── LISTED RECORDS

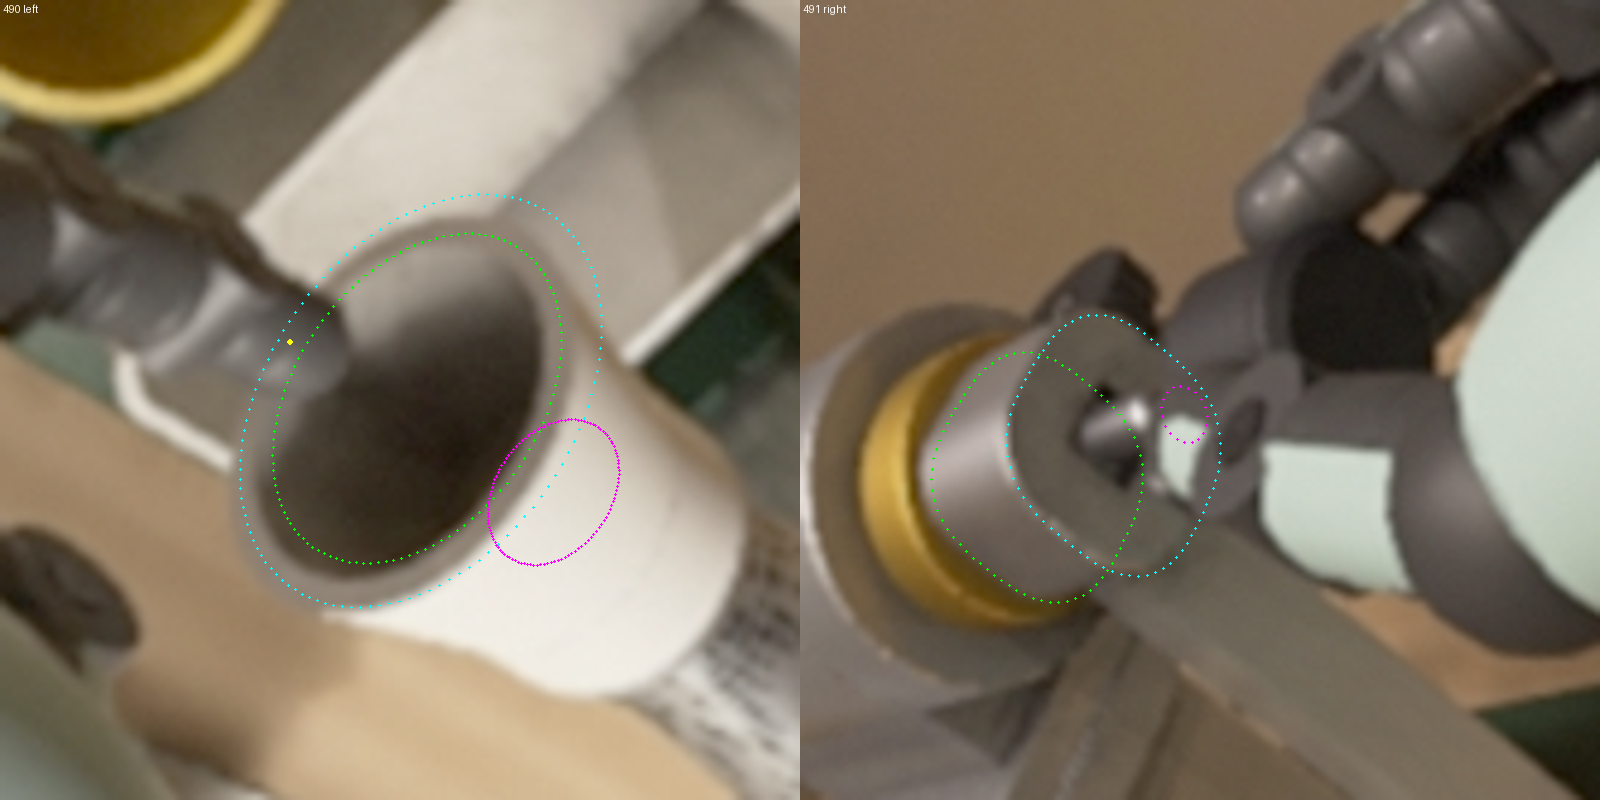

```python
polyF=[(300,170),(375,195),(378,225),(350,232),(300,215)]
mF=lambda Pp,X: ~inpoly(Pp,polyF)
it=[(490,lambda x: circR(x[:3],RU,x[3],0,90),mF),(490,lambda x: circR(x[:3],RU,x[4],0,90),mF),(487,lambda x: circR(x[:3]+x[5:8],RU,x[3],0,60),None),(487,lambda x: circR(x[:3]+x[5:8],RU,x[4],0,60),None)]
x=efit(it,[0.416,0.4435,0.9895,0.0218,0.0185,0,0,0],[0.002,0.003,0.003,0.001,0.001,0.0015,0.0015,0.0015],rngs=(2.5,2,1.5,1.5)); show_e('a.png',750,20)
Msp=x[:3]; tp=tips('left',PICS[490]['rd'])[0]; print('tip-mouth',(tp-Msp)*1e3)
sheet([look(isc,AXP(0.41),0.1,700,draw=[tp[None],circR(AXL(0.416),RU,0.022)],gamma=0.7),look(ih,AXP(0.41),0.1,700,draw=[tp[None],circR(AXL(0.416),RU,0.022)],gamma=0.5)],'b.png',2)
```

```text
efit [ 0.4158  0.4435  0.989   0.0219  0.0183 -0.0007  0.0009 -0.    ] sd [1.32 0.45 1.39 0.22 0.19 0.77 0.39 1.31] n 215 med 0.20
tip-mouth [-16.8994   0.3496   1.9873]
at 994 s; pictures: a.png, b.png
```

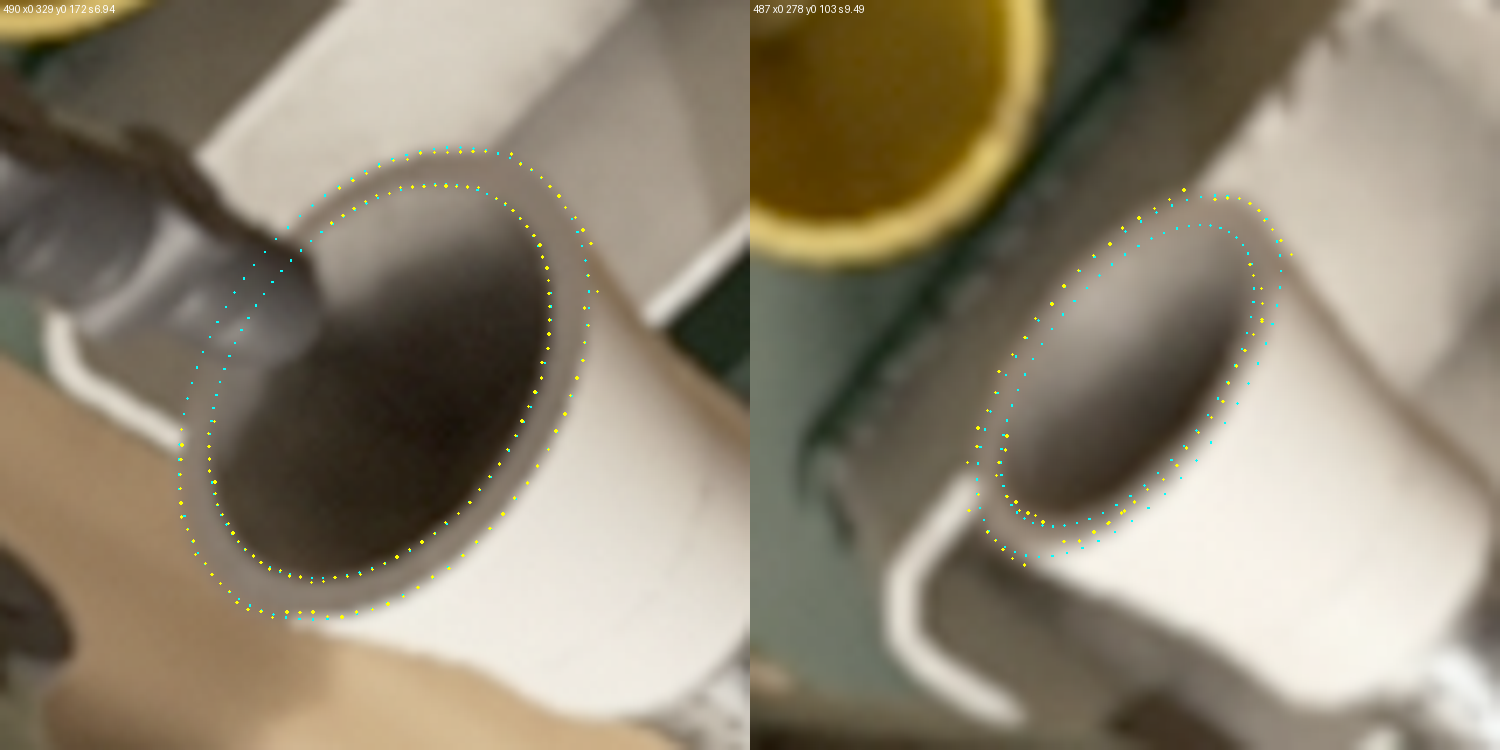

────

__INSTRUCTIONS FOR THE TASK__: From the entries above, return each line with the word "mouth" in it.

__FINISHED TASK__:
Msp=x[:3]; tp=tips('left',PICS[490]['rd'])[0]; print('tip-mouth',(tp-Msp)*1e3)
tip-mouth [-16.8994   0.3496   1.9873]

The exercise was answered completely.